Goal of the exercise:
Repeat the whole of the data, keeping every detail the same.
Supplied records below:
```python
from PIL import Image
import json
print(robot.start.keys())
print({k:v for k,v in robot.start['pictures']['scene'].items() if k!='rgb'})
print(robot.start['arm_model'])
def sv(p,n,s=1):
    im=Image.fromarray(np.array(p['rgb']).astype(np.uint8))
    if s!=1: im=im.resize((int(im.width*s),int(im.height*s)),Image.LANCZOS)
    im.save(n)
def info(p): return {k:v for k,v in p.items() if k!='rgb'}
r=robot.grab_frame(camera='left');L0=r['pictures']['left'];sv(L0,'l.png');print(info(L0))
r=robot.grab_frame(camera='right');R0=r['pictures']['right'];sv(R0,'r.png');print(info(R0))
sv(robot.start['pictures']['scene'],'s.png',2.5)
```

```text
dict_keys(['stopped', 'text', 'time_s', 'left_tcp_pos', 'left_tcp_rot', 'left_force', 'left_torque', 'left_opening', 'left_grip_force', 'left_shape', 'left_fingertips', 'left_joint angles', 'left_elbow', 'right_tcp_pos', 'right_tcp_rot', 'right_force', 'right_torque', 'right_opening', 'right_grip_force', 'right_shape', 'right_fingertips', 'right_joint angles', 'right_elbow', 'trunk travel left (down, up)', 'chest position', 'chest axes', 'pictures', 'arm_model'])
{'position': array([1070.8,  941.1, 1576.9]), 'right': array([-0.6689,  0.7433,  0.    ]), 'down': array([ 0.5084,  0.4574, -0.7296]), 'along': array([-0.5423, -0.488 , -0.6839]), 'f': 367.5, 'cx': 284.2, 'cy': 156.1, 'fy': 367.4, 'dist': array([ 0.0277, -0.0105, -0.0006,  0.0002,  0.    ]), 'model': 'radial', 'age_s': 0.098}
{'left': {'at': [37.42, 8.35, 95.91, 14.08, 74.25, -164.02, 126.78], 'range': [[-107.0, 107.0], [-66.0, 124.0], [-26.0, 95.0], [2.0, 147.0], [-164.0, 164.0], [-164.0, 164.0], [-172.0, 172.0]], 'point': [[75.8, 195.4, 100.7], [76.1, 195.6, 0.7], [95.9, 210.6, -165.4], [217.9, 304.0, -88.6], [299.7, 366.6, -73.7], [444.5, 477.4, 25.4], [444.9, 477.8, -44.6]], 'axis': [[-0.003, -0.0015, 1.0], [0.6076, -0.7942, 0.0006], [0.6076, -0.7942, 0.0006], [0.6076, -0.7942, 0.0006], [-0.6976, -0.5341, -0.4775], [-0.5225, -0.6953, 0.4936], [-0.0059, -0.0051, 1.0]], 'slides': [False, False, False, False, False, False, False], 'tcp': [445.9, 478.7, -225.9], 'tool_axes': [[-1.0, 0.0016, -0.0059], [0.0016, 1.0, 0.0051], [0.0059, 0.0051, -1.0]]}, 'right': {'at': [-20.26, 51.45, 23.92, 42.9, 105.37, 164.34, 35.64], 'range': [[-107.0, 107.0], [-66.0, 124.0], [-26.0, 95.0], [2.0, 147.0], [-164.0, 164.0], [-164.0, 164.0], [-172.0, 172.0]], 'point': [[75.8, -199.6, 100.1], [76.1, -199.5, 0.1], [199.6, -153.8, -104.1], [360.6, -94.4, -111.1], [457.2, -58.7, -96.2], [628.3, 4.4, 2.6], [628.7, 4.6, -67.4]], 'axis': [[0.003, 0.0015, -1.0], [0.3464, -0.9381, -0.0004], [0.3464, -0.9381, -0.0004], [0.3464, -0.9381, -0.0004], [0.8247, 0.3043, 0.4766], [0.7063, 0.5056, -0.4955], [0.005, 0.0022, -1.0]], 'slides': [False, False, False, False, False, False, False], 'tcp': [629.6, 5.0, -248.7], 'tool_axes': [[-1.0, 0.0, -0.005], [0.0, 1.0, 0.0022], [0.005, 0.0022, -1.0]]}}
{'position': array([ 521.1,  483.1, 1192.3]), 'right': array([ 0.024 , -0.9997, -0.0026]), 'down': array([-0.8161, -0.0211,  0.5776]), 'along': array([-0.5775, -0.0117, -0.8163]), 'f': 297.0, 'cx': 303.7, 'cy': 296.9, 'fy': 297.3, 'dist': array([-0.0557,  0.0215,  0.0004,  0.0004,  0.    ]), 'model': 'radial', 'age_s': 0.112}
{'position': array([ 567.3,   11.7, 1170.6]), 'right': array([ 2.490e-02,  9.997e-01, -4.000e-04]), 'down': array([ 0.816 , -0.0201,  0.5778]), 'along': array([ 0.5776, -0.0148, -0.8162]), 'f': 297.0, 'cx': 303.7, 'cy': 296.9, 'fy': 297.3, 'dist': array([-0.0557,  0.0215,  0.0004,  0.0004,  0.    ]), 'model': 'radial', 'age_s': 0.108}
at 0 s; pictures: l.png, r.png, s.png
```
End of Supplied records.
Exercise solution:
```python
from PIL import Image
import json
print(robot.start.keys())
print({k:v for k,v in robot.start['pictures']['scene'].items() if k!='rgb'})
print(robot.start['arm_model'])
def sv(p,n,s=1):
    im=Image.fromarray(np.array(p['rgb']).astype(np.uint8))
    if s!=1: im=im.resize((int(im.width*s),int(im.height*s)),Image.LANCZOS)
    im.save(n)
def info(p): return {k:v for k,v in p.items() if k!='rgb'}
r=robot.grab_frame(camera='left');L0=r['pictures']['left'];sv(L0,'l.png');print(info(L0))
r=robot.grab_frame(camera='right');R0=r['pictures']['right'];sv(R0,'r.png');print(info(R0))
sv(robot.start['pictures']['scene'],'s.png',2.5)
```

```text
dict_keys(['stopped', 'text', 'time_s', 'left_tcp_pos', 'left_tcp_rot', 'left_force', 'left_torque', 'left_opening', 'left_grip_force', 'left_shape', 'left_fingertips', 'left_joint angles', 'left_elbow', 'right_tcp_pos', 'right_tcp_rot', 'right_force', 'right_torque', 'right_opening', 'right_grip_force', 'right_shape', 'right_fingertips', 'right_joint angles', 'right_elbow', 'trunk travel left (down, up)', 'chest position', 'chest axes', 'pictures', 'arm_model'])
{'position': array([1070.8,  941.1, 1576.9]), 'right': array([-0.6689,  0.7433,  0.    ]), 'down': array([ 0.5084,  0.4574, -0.7296]), 'along': array([-0.5423, -0.488 , -0.6839]), 'f': 367.5, 'cx': 284.2, 'cy': 156.1, 'fy': 367.4, 'dist': array([ 0.0277, -0.0105, -0.0006,  0.0002,  0.    ]), 'model': 'radial', 'age_s': 0.098}
{'left': {'at': [37.42, 8.35, 95.91, 14.08, 74.25, -164.02, 126.78], 'range': [[-107.0, 107.0], [-66.0, 124.0], [-26.0, 95.0], [2.0, 147.0], [-164.0, 164.0], [-164.0, 164.0], [-172.0, 172.0]], 'point': [[75.8, 195.4, 100.7], [76.1, 195.6, 0.7], [95.9, 210.6, -165.4], [217.9, 304.0, -88.6], [299.7, 366.6, -73.7], [444.5, 477.4, 25.4], [444.9, 477.8, -44.6]], 'axis': [[-0.003, -0.0015, 1.0], [0.6076, -0.7942, 0.0006], [0.6076, -0.7942, 0.0006], [0.6076, -0.7942, 0.0006], [-0.6976, -0.5341, -0.4775], [-0.5225, -0.6953, 0.4936], [-0.0059, -0.0051, 1.0]], 'slides': [False, False, False, False, False, False, False], 'tcp': [445.9, 478.7, -225.9], 'tool_axes': [[-1.0, 0.0016, -0.0059], [0.0016, 1.0, 0.0051], [0.0059, 0.0051, -1.0]]}, 'right': {'at': [-20.26, 51.45, 23.92, 42.9, 105.37, 164.34, 35.64], 'range': [[-107.0, 107.0], [-66.0, 124.0], [-26.0, 95.0], [2.0, 147.0], [-164.0, 164.0], [-164.0, 164.0], [-172.0, 172.0]], 'point': [[75.8, -199.6, 100.1], [76.1, -199.5, 0.1], [199.6, -153.8, -104.1], [360.6, -94.4, -111.1], [457.2, -58.7, -96.2], [628.3, 4.4, 2.6], [628.7, 4.6, -67.4]], 'axis': [[0.003, 0.0015, -1.0], [0.3464, -0.9381, -0.0004], [0.3464, -0.9381, -0.0004], [0.3464, -0.9381, -0.0004], [0.8247, 0.3043, 0.4766], [0.7063, 0.5056, -0.4955], [0.005, 0.0022, -1.0]], 'slides': [False, False, False, False, False, False, False], 'tcp': [629.6, 5.0, -248.7], 'tool_axes': [[-1.0, 0.0, -0.005], [0.0, 1.0, 0.0022], [0.005, 0.0022, -1.0]]}}
{'position': array([ 521.1,  483.1, 1192.3]), 'right': array([ 0.024 , -0.9997, -0.0026]), 'down': array([-0.8161, -0.0211,  0.5776]), 'along': array([-0.5775, -0.0117, -0.8163]), 'f': 297.0, 'cx': 303.7, 'cy': 296.9, 'fy': 297.3, 'dist': array([-0.0557,  0.0215,  0.0004,  0.0004,  0.    ]), 'model': 'radial', 'age_s': 0.112}
{'position': array([ 567.3,   11.7, 1170.6]), 'right': array([ 2.490e-02,  9.997e-01, -4.000e-04]), 'down': array([ 0.816 , -0.0201,  0.5778]), 'along': array([ 0.5776, -0.0148, -0.8162]), 'f': 297.0, 'cx': 303.7, 'cy': 296.9, 'fy': 297.3, 'dist': array([-0.0557,  0.0215,  0.0004,  0.0004,  0.    ]), 'model': 'radial', 'age_s': 0.108}
at 0 s; pictures: l.png, r.png, s.png
```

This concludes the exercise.